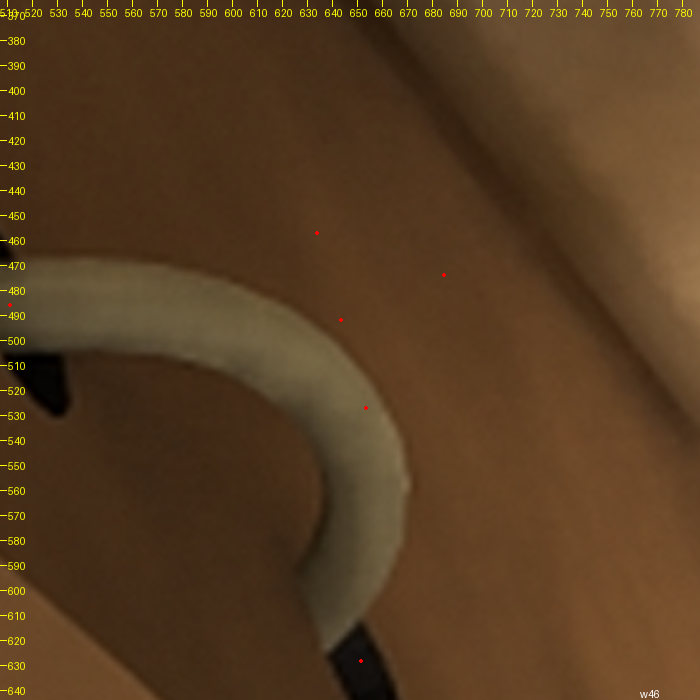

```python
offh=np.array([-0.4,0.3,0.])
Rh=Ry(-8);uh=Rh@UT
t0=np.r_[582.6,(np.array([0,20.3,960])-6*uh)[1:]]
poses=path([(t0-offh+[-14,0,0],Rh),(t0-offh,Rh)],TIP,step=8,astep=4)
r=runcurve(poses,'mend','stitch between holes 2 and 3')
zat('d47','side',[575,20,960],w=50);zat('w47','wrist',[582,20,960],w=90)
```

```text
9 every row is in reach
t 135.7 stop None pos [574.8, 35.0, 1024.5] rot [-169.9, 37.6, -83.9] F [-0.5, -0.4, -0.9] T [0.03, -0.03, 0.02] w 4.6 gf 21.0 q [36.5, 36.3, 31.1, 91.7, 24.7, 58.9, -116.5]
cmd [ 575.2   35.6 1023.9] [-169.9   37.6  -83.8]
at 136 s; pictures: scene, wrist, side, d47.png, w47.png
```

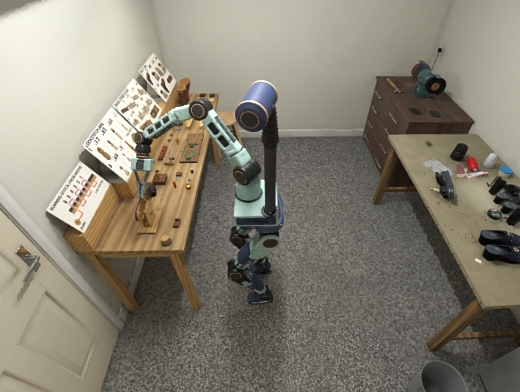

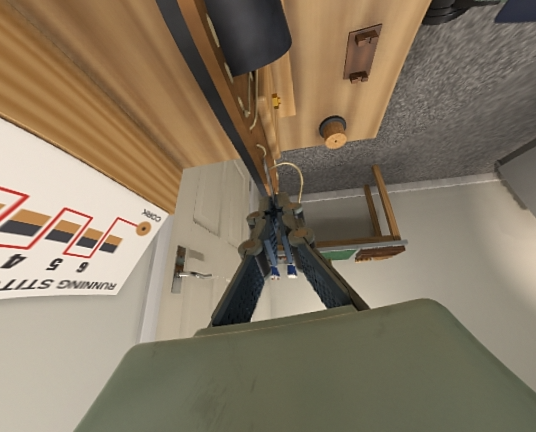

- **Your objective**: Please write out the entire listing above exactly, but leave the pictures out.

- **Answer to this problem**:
```python
offh=np.array([-0.4,0.3,0.])
Rh=Ry(-8);uh=Rh@UT
t0=np.r_[582.6,(np.array([0,20.3,960])-6*uh)[1:]]
poses=path([(t0-offh+[-14,0,0],Rh),(t0-offh,Rh)],TIP,step=8,astep=4)
r=runcurve(poses,'mend','stitch between holes 2 and 3')
zat('d47','side',[575,20,960],w=50);zat('w47','wrist',[582,20,960],w=90)
```

```text
9 every row is in reach
t 135.7 stop None pos [574.8, 35.0, 1024.5] rot [-169.9, 37.6, -83.9] F [-0.5, -0.4, -0.9] T [0.03, -0.03, 0.02] w 4.6 gf 21.0 q [36.5, 36.3, 31.1, 91.7, 24.7, 58.9, -116.5]
cmd [ 575.2   35.6 1023.9] [-169.9   37.6  -83.8]
at 136 s; pictures: scene, wrist, side, d47.png, w47.png
```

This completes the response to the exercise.